Читаем Eutopia: A Novel of Terrible Optimism полностью

By the time the service was done it was nearly the noon hour and time for the picnic. It was turning into a good day; the sun was beating down and it was warm enough to walk without a jacket.

The road went a quarter mile before it led them to the gate, cut nearly straight through the rows on rows of blossoming apple trees that made up the Harpers’ orchards. Some of those trees were pretty tall, Jason thought, to have been planted when the Harpers were supposed to have come here ten years back. He wondered who was here before that, with the leisure to plant apple in fine old rows.

Surely it was not the same folk with the leisure to build a house like Mr. Harper’s. That place was something. It was huge—bigger than any two barns combined that Jason had ever seen—in the same class as the sawmill or the hospital.

The house was laid out like a horseshoe, made of cut stone near the ground, square-cut log higher up. Jason counted six stone chimneys, climbing high above the steep-peaked roofs. How many rooms could you put in a place like that? How many kin?

How many servants?

This would have been a sore point with his mama. She had unkindly views on the keeping of servants. A woman ought not live larger than she can sweep in a day, she would say. Every servant she used brought her that many steps further from looking after herself in a pinch.

It was hard to tell how many servants it took to run the estate by the time they’d made it through the gate. The grounds were filled with people.

“Looks like the whole town’s here,” said Jason, and instantly regretted it as Aunt Germaine spared him a severe look.

They walked in silence to the crowd of folk that were gathered on the lawn to the north of the house. The guests fanned out across the lawn, some sitting on blankets they’d brought, others standing and watching. A couple Jason recognized from the mill, but it was hard to tell on account of the lack of grime on their shirts and sawdust in their hair. They all stood quiet, listening to the moustachioed fellow in their midst, propped on something so he was a head higher than the tallest. Although it was sunny out, he was hatless, and his dark hair blew over a high forehead as he spoke.

“Our host,” said Germaine dryly, and nodded when Jason breathed: “Garrison Harper.”

Harper grinned as he spoke, and raised up his arms. “Rites of spring!” he shouted. “This is one of the things we’ve lost, in this new world of ours. We move through the seasons, one after another—and how do we mark them? Places on a calendar? The inching of the Earth ’round the Sun? Well not here. Not in Eliada!”

At that, a few voices shouted the name: “Eliada!” and like an echo in a canyon, more caught the gist and threw it back. Harper clapped and beamed.

Jason stopped and craned his neck to look around, and when he looked back down he saw that Aunt Germaine had moved on through the crowd. He didn’t hasten to follow—it was, to be truthful, a relief to be out of her sight.

“Some of you are new members of this community,” said Mr. Harper from his podium. “A month, two, or three, no matter. You’ve bent your back to labour through a cold and hard winter; perhaps you’ve been to see the doctors at the hospital. But you may well have asked yourself: what makes this place so fine? Where is this great community you sought when you travelled so far from family and home? Well I can only say—look around you—to the man next to you, and the one next to him.”

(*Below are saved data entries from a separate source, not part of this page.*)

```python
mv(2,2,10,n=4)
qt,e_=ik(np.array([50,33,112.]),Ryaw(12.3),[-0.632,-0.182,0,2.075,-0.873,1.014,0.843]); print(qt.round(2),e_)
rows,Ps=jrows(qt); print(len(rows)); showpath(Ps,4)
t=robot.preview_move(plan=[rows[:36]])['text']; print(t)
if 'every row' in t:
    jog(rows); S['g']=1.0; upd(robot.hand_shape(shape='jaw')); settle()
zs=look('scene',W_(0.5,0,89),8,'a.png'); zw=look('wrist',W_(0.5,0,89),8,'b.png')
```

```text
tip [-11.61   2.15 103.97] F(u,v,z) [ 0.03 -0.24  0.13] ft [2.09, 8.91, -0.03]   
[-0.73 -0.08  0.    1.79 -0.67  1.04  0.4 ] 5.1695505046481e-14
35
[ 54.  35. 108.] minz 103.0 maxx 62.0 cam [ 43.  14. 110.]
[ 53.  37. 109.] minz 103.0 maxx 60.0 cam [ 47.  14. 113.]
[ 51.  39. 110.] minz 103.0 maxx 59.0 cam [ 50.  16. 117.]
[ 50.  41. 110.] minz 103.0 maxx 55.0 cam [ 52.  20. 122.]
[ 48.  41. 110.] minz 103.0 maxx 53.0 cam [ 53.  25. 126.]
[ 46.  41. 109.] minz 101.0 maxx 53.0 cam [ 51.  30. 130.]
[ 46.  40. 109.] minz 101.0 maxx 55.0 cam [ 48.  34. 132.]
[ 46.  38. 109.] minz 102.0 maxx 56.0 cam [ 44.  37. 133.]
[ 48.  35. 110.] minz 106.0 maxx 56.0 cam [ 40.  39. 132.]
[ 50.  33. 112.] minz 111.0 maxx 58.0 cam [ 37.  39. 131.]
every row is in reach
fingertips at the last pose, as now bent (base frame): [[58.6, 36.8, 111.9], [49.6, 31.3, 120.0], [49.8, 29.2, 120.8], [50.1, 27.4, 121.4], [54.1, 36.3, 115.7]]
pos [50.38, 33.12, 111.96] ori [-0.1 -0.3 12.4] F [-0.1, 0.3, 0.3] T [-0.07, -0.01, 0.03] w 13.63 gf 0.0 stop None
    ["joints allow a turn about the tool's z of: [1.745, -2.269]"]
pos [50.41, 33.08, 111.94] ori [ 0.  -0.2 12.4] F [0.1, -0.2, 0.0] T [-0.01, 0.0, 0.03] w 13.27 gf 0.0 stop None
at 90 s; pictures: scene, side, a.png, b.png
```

Jason looked to his side, his eye caught by a bright flash of red. Two men stood there. One caught Jason’s eye. Smiled.

“He,” said Mr. Harper, “is Eliada.”

Wider and wider, his teeth sharp points beneath his lips.

In the distance, Garrison Harper was on to something else—something about the ties that bind, the height of civilization.

Jason scarcely heard it. Icy sweat broke out on Jason’s brow, and he could feel an awful crawling at the base of his spine. For that instant, he was back in the quarantine, looking at that tiny, leering face. Striking at it. Running. His hand itched where he’d cut it on a scalpel, and as he looked at this fellow he also looked into the tall, skeletal Juke’s eyes at the back of the quarantine and could not look away.

Finally, it was a touch at his elbow that drew him back. The man looked away, and smiled at someone else. The spell was broken. The touch at his elbow was from an older man, dressed better than most. He was one of those servants, Jason guessed.

“Mr. Thistledown?” he asked, and Jason nodded. “Miss Harper is awaiting your company. Perhaps best to join her?”